Charge Detection Mass Spectrometry

  Charge detection mass spectrometry (CDMS) is an emerging field of mass spectrometry that offers an alternative to time of flight MS (TOF-MS) and FTICR-MS for measuring high mass ions. In those conventional types of mass spectrometry, the mass-to-charge ratio (m/z) is measured of packets of ions. For very large ions such as protein complexes and viruses, the m/z spectra can be poorly resolved, precluding a determination of the ions’ masses. CDMS directly measures the charge and the m/z of individual ions as they pass near an electrode and induce an image charge on the electrode. Multiplying the charge and m/z ratio together directly yields the masses of the ions, circumventing the problem of lack of resolution in the m/z spectrum.

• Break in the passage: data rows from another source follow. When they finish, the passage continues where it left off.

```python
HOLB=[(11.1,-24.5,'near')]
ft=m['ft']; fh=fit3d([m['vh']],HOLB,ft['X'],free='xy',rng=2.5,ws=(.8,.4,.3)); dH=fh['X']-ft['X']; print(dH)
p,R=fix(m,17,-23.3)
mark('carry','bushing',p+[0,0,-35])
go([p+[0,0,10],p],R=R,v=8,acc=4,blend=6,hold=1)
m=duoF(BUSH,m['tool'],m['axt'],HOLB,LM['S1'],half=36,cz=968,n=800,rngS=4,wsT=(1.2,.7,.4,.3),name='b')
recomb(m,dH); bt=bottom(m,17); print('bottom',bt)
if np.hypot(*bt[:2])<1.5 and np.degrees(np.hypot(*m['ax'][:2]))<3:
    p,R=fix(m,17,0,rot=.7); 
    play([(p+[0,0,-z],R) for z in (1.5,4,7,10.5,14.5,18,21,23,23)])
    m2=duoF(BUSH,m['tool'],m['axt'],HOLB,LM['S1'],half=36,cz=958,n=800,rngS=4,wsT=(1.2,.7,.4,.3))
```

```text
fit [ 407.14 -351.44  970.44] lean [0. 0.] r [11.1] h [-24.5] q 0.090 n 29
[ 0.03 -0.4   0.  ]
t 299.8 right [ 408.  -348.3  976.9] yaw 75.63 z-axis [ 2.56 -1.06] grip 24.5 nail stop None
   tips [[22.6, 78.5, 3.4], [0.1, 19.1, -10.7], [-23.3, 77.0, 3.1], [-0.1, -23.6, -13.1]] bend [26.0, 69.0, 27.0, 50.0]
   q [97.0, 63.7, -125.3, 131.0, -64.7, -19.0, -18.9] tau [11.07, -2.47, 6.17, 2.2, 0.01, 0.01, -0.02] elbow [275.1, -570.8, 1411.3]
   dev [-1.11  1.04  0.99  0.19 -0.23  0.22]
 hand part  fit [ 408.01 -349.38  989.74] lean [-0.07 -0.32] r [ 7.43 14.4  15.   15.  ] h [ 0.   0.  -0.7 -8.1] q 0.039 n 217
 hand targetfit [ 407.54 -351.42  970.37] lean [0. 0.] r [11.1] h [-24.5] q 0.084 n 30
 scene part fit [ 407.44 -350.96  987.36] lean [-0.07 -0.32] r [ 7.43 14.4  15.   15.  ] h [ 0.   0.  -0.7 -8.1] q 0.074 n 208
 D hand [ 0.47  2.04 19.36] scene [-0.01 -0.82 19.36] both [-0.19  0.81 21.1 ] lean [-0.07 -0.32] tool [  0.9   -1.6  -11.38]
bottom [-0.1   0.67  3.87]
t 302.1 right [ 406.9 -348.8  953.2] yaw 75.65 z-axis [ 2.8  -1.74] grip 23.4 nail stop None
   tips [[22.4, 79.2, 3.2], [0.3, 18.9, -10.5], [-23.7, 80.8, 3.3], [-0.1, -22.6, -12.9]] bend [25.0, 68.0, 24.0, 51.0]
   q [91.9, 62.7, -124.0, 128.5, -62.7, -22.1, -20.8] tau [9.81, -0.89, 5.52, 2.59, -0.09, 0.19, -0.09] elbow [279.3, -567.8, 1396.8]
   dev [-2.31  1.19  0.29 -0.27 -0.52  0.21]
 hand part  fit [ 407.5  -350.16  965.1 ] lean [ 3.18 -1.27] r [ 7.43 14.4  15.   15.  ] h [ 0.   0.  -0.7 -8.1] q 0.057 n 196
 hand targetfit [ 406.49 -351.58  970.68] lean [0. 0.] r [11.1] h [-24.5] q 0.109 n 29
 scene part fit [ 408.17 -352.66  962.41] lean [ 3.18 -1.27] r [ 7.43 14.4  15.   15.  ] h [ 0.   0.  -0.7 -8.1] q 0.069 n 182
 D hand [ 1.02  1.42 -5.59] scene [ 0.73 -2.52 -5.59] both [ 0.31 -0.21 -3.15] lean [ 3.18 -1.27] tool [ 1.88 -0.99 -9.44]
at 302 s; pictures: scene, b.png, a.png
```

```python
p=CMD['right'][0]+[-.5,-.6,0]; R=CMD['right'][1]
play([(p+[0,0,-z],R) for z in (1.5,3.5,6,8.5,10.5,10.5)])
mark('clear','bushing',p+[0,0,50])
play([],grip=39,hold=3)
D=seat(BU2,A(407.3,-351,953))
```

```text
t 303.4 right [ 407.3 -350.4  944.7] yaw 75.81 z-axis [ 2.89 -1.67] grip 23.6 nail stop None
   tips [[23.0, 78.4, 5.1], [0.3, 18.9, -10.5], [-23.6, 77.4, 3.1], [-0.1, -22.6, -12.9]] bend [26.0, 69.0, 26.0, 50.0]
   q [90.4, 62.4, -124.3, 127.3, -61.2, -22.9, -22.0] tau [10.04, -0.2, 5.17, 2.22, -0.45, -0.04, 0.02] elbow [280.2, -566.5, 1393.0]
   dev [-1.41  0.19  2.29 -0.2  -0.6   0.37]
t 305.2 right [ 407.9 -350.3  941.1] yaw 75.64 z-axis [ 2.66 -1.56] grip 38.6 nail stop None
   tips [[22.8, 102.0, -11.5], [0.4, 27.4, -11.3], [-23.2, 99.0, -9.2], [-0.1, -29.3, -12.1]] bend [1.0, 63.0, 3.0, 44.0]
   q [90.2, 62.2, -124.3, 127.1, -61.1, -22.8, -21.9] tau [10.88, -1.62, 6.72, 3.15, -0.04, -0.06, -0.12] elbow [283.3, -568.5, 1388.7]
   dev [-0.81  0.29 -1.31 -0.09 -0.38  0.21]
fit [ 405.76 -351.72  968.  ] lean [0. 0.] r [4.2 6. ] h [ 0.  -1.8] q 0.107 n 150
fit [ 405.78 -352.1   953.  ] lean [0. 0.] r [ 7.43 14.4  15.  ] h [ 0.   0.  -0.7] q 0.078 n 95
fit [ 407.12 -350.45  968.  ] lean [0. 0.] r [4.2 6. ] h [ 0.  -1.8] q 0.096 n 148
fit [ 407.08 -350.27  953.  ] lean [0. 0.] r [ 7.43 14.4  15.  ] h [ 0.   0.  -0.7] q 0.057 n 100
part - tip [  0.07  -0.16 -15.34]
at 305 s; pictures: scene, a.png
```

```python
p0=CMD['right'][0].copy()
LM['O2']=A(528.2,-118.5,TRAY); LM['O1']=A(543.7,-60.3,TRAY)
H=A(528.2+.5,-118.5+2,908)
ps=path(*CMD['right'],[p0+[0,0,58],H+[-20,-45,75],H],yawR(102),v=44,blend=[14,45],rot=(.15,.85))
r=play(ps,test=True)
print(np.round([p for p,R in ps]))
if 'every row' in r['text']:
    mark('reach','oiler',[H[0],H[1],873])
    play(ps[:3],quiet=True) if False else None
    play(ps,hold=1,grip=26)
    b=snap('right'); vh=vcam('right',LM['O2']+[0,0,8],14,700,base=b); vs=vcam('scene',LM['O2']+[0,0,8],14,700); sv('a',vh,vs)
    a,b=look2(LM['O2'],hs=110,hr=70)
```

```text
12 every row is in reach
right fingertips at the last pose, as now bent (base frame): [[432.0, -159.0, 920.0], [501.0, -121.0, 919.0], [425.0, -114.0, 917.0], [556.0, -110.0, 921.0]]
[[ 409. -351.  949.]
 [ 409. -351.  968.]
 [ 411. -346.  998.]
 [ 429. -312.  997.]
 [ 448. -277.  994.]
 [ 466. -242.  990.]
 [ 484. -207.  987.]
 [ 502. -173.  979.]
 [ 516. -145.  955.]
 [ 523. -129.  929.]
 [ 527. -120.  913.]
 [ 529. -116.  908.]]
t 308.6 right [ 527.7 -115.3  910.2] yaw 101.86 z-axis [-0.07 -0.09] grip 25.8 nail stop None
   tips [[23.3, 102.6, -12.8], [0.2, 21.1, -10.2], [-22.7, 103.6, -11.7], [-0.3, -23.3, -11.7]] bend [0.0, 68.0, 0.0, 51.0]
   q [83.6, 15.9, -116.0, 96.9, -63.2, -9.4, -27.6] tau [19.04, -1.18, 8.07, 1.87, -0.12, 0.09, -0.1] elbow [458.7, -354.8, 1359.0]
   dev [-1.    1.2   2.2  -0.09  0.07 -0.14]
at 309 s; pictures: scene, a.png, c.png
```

Ion Flight Path Through Detection Cylinder and Corresponding Signal Output

  In more detail, we pass ions through a dual hemispherical deflection analyzer to select out ions of a particular kinetic energy. Those ions are transferred into an electrostatic ion trap, inside of which is a metal charge detector tube. As an ion oscillates back and forth through the charge detector, a periodic signal is induced on the charge detector. A Fourier transform is used to extract the characteristic frequency of the ion oscillating in the ion trap, from which we calculate the ion’s m/z. From the magnitude of the peak in the Fourier transform, we can calculate the ion’s charge. We multiply the charge and the m/z together for each individual ion to obtain a true mass spectrum.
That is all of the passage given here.